Fingerprint is a pattern of ridges and valleys. Each person has a unique fingerprint structure and is developed for biometric authentication systems than others because fingerprints have advantages such as: feasible, distinct, permanent, accurate, reliable and acceptable all over the world for security and person identity. Fingerprints are considered as legal proofs of evidence in courts of law all over the world. Fingerprint based gender classification can be studied using ridge based approach and image based approach. Ridge based approach considered ridge related parameters like ridge count, ridge density, ridge width, ridge thickness to valley thickness ratio. Image based approach do not work on physical parameters related to ridge, but work on measuring parameters like frequency and region parameters of an image. This paper compares ridge based approach and image based approach in terms of processing time, accuracy, simplicity in calculations and compatibility with other methods.

Keywords

Fingerprint, gender classification, ridge based approach, image based approach, ridge parameters, measuring parameters.

INTRODUCTION

Fingerprints are one of the most mature biometric technologies and are considered as a legal proof of evidence in courts of law all over the world. Based on information available from the fingerprint one can process its identity along with gender, age and ethnicity [1]. In today’s world of increased importance of security, identification and authentication methods are key technology. Such requirement for reliable personal identification in computerized access control has resulted in the increased interest in biometrics [2].
A Fingerprint is a pattern of ridges and valleys, where ridges are the black lines and white area between two adjacent ridges is valley. Fingertip ridges evolved over the years to help humans to grasp and grip objects. Like everything in the human body, fingerprint ridges also form through a combination of genetic and environmental factors. That’s why even the fingerprint of identical twins is different
Fingerprint analysis helps in identifying the person responsible for an audacious crime. Fingerprints are also used for the gender and age identification because of its unique nature and do not change throughout one’s life [3]. Existing methods for gender classification have limited use for crime scene investigation because they depend on the availability of bones, teeth, or other identifiable body parts having physical features. Gender determination of unknown person can guide investigators to the correct identity among the large number of possible matches, means reduces the search space.

II. LITERATURE REVIEW

There are variations in ridge dimensions and sex differences in ridge pattern of every person. Ridges and their patterns have number of properties that reflect the biology of individuals. Fingerprint features differ statistically between the sexes, ethnic groups and age categories. These features help in classifying a person [4]
Earlier studies on Ridge based gender determination have used the inked fingerprints and their findings are based on the spatial domain analysis of ridges. Ridge based approach works on physical parameters such as fingerprint ridge count, ridge thickness to valley thickness ration, ridge density, ridge width and fingerprint patterns and pattern types as feature for gender determination. The ridge thickness depends on the pressure applied and may provide false results on gender identification [4,5]. All the methods based on the fingerprint ridges gives insight about the ridge parameters mentioned about but fails to give accurate method of measuring the parameters.
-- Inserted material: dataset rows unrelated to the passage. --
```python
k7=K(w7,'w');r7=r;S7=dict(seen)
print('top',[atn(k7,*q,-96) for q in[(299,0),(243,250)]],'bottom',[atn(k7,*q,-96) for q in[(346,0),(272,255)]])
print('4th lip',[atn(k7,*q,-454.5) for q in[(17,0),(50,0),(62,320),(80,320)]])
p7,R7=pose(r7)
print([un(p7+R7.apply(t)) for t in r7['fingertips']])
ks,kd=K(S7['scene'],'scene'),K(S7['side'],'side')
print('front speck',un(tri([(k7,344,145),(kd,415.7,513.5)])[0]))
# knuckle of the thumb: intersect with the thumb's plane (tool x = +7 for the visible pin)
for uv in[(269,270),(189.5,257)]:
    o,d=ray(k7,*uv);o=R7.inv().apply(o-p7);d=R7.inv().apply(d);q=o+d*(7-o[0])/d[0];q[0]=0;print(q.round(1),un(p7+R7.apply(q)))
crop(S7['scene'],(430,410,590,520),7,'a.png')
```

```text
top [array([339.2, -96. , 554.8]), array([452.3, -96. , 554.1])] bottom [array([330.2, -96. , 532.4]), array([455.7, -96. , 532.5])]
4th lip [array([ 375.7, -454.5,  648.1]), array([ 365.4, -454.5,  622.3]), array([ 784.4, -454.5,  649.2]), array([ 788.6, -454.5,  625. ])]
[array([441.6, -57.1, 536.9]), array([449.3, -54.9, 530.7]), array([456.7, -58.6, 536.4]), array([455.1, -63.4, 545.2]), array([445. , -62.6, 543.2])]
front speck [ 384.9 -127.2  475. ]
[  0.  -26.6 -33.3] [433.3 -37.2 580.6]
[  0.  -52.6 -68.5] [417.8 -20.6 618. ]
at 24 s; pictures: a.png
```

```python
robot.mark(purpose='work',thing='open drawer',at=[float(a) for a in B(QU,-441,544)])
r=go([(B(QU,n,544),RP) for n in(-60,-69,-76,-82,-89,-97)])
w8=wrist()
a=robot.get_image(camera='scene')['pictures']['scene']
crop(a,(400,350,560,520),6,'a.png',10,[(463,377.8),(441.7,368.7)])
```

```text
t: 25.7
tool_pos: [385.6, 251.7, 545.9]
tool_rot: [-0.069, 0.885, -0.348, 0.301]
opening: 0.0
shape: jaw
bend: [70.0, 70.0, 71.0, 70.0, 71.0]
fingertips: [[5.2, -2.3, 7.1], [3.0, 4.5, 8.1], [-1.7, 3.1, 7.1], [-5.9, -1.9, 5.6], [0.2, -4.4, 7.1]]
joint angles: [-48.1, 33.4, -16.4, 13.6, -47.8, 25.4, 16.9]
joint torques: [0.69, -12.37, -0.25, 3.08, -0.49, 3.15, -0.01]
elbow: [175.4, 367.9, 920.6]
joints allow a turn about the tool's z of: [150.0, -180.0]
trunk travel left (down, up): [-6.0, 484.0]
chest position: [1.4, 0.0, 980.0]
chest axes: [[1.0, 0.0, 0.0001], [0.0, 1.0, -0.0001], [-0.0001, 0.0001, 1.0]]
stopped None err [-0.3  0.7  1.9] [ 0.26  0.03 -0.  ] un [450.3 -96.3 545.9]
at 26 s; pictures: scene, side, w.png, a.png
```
Also the feature vectors obtained in these methods is of varying length and makes the calculations difficult.
Image based gender determination uses digital fingerprint images and utilizes both frequency domain analysis and spatial domain analysis and work on region properties of the image. Here, features are extracted using different methods, like Fast Fourier Transform, Discrete Wavelet Transform, Discrete Cosine Transform, and Region Properties [6, 7]. Fourier transform plays an important role in image processing applications. Discrete Cosine Transform transforms an image from the spatial domain to the frequency domain and provides better approximation of image. Discrete Cosine Transform transforms a set of data which is sampled at a given sampling rate to its frequency components. Whereas Discrete Wavelet Transform works on wavelets, a waveform of effectively limited duration that has an average value of zero. Wavelets are mathematical functions that cut up data into different frequency components, and then help to study each component with a different resolution. Here the fundamental frequency is used for gender Classification [8]. These methods give feature vectors of fixed length which makes calculations easier, and can be mapped with other methods easily

III. ANALYSIS OF RIDGE BASED AND IMAGE BASED APPROACH

A. Ridge based approach for gender classification
Fingerprint is a pattern of ridges and valleys, where ridges are black lines and valleys are white area between two adjacent ridges. There are 3 specific classes for all fingerprints based upon their visual pattern: arches, loops, and whorls. Loop is very common pattern and 60% of people have loops, 35% of people have whorls, and 5% of people have arches. Arches are the simplest type of fingerprints which are formed by ridges that enter on one side of the pattern and exit on the other side and no deltas are present. Delta is a point at which three ridges coming from three directions meet at angles of about 120 degrees. Arches can be further classified as plain arch and tented arch. Loop pattern must have one delta and one or more ridges that enter and leave on the same side, the loop pattern have a delta and a core. The core is a ridge that is surrounded by fields of ridges which turn back on themselves at 180degrees. Loops can be further classified as radial loop or ulnar loop. Whorls should have at least one ridge that makes a complete circuit, the whorl pattern has two deltas and ridges form various patterns inside.
Fig. 1. Types of fingerprint
image
Various parameters based on ridges and valleys like ridge count, ridge density, ridge thickness to valley thickness ration, ridge breadth are used for gender classification
In ridge count based gender classification males have a slightly higher ridge count than the females. To calculate the ridge count of any fingerprint find delta, place a point at farthest corner of it and place dot at core of fingerprint and join a line to count the number of ridges. Number of ridges between delta and core is the ridge count of that fingerprint. For an arch pattern, the ridge count is zero. For a whorl pattern a ridge count is made from each delta to the centre of the fingerprint, and only the higher of the two possible counts is used (Figure 3).
image
A fingerprint can be classified using ridge density based approach where 5 mm*5 mm square is drawn on fingerprint. This ridge count value within the square represents the ridge density of that fingerprint. If fingerprint is of the right hand, the square is placed at the upper left of the core. For fingerprints of the left hand, the square is placed at the upper right of the core. Ridge density based approach is useful in the case of arch pattern, where the ridge count is zero according to traditional method of ridge counting. Also the ridge counts are not analyzed in central core regions due to the variability of pattern shapes and re-curving ridges, which are sometimes counted more than once in these regions and may lead to false result. The fingerprint ridge density of < 13 ridges/25 mm2 is of male and fingerprint ridge density of > 14 ridges/25 mm2 is of female. Females have finer ridges than male and hence have greater ridge density.
Another approach based on ridge parameter uses ridge to valley area as basis for gender classification. Ridges are the black lines in fingerprint and valleys are white area between ridges, the number of black pixels is the ridge area in image (Ar) and number of white pixels is the valley area in image (Av). Then ridge to valley area is calculated by taking the ration of Ar and Av. Females have higher ration than males.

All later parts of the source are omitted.